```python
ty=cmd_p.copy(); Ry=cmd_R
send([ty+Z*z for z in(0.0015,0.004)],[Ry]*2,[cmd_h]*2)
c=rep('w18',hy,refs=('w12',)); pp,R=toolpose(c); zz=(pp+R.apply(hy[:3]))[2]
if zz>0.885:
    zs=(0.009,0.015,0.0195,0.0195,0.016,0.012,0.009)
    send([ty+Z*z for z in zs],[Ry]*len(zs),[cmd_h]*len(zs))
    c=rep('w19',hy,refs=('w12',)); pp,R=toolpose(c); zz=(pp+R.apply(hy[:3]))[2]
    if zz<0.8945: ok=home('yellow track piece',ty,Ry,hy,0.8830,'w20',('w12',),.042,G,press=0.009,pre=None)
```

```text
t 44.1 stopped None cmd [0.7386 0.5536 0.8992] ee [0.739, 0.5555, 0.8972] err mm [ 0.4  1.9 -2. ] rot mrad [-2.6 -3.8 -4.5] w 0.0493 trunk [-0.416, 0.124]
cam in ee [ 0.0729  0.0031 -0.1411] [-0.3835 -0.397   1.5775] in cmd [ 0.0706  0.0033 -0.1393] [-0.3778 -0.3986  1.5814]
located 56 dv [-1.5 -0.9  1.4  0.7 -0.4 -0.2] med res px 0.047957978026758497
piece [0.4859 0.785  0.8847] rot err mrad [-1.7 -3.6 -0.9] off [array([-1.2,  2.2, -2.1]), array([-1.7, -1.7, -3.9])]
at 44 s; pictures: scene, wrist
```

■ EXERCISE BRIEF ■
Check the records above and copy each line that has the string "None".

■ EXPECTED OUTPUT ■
    if zz<0.8945: ok=home('yellow track piece',ty,Ry,hy,0.8830,'w20',('w12',),.042,G,press=0.009,pre=None)
t 44.1 stopped None cmd [0.7386 0.5536 0.8992] ee [0.739, 0.5555, 0.8972] err mm [ 0.4  1.9 -2. ] rot mrad [-2.6 -3.8 -4.5] w 0.0493 trunk [-0.416, 0.124]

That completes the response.